Il gruppo Stellantis cambia rotta sul lavoro agile: smart working ridotto nel 2026 e abolito dal 2027 per circa 10mila dipendenti in Italia.
Negli ultimi anni lo smart working è stato considerato una delle grandi rivoluzioni nel mondo del lavoro. Nato come soluzione emergenziale durante la pandemia, si è trasformato rapidamente in un modello organizzativo diffuso in molte aziende globali. Ora però qualcosa sta cambiando.
Tra le grandi realtà industriali che stanno rivedendo questa scelta c’è Stellantis, che ha annunciato un piano destinato a segnare una svolta: il ritorno progressivo al lavoro in presenza negli uffici, fino all’abbandono definitivo del lavoro da remoto entro il 2027.
La nuova linea aziendale riguarda soprattutto i dipendenti impiegatizi e coinvolgerà circa 10mila lavoratori in Italia su un totale di oltre 30mila.
Il cambiamento non sarà immediato, ma seguirà una transizione graduale. Nel corso del 2026 resterà ancora una certa flessibilità, con la possibilità di lavorare da casa per un massimo di due giorni alla settimana. Successivamente, nel 2027, il modello di lavoro ibrido verrà eliminato del tutto, riportando tutti i dipendenti stabilmente negli uffici aziendali.
La decisione è stata comunicata dal nuovo amministratore delegato Antonio Filosa, che ha indicato con chiarezza la direzione intrapresa dal gruppo: rafforzare la presenza fisica nei luoghi di lavoro.

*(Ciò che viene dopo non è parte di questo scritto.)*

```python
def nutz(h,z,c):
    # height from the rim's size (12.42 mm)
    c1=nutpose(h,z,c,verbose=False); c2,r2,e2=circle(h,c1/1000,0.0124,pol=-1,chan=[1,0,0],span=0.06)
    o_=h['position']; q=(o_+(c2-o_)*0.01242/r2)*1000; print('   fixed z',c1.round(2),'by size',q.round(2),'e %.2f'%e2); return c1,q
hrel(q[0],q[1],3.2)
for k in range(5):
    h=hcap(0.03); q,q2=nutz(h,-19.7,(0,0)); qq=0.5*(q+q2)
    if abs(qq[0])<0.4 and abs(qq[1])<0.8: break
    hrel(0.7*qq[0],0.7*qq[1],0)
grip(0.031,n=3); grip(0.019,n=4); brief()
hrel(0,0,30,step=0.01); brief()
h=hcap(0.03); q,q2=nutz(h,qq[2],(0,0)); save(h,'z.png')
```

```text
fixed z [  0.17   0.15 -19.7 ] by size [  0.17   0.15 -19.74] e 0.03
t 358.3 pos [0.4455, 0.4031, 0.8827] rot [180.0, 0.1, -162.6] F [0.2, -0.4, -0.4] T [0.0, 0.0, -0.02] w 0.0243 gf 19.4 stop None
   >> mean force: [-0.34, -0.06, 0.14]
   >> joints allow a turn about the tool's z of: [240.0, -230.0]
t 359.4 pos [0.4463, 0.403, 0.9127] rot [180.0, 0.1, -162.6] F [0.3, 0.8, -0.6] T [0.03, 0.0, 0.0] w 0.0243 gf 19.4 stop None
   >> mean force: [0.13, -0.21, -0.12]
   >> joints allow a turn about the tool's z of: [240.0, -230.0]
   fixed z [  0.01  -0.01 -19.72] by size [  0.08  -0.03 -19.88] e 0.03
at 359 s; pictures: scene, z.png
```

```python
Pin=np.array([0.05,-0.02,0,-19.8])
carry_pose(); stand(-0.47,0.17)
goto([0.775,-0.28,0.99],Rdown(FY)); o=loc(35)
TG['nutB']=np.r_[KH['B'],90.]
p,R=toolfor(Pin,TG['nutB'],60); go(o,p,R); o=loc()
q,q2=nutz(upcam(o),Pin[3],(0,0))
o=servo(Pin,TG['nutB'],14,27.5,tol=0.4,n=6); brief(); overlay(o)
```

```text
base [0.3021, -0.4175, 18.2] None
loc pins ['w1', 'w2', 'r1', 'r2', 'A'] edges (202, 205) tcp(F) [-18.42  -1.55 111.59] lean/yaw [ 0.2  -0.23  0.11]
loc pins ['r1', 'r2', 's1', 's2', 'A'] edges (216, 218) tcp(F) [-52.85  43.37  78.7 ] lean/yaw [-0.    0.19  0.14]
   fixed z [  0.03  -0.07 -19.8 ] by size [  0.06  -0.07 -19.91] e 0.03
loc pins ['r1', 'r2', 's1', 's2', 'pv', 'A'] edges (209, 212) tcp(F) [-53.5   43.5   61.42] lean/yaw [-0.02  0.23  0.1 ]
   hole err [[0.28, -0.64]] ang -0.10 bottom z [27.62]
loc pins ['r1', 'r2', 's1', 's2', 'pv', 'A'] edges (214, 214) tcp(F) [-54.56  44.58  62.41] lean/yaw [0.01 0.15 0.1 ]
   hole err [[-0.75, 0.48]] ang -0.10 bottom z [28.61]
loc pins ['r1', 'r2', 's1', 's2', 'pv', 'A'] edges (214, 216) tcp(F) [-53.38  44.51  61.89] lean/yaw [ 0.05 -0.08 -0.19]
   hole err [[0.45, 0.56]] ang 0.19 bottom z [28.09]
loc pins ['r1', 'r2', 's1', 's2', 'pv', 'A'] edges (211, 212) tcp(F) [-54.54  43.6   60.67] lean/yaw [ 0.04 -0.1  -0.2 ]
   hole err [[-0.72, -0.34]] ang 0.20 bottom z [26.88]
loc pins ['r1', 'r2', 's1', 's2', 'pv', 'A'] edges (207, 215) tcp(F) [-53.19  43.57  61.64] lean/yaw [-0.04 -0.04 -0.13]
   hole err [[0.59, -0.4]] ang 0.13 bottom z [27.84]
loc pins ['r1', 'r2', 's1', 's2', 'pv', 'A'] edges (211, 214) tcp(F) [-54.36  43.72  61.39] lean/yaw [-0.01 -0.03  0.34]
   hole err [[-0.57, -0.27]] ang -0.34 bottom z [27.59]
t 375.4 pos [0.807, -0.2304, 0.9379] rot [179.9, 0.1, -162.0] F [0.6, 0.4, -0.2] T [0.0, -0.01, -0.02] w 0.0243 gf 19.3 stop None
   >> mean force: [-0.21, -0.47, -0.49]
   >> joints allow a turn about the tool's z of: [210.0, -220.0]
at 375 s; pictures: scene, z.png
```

La strategia segna una discontinuità rispetto agli anni precedenti, quando lo smart working era stato adottato su larga scala anche per ridurre i costi operativi e riorganizzare gli spazi aziendali.
Il ritorno in ufficio è stato già sperimentato in alcune aree del gruppo, in particolare negli Stati Uniti, dove negli ultimi anni è stata progressivamente aumentata la presenza settimanale richiesta ai dipendenti.
Secondo il management di Stellantis, il ritorno al lavoro in ufficio è legato soprattutto alla necessità di rafforzare collaborazione, innovazione e cultura aziendale.
La presenza fisica viene considerata uno strumento utile per facilitare lo scambio di competenze tra colleghi, favorire il lavoro di squadra e migliorare i processi decisionali. In settori altamente tecnologici come quello automobilistico, la collaborazione diretta tra team e reparti viene ritenuta un elemento chiave per accelerare lo sviluppo di nuovi prodotti e soluzioni.
La scelta, tuttavia, non è stata accolta in modo unanime. Alcune organizzazioni sindacali hanno espresso preoccupazione per l’impatto sulla vita dei lavoratori, molti dei quali negli ultimi anni avevano riorganizzato le proprie abitudini personali e familiari proprio grazie alla flessibilità garantita dal lavoro da remoto.
Il ritorno massiccio negli uffici potrebbe inoltre comportare nuove sfide logistiche per l’azienda, come la gestione degli spazi e l’adeguamento delle sedi aziendali. Nonostante queste criticità, Stellantis sembra determinata a proseguire su questa strada, inserendo la scelta in una più ampia strategia di riorganizzazione del gruppo e di rafforzamento della propria competitività nel settore automotive.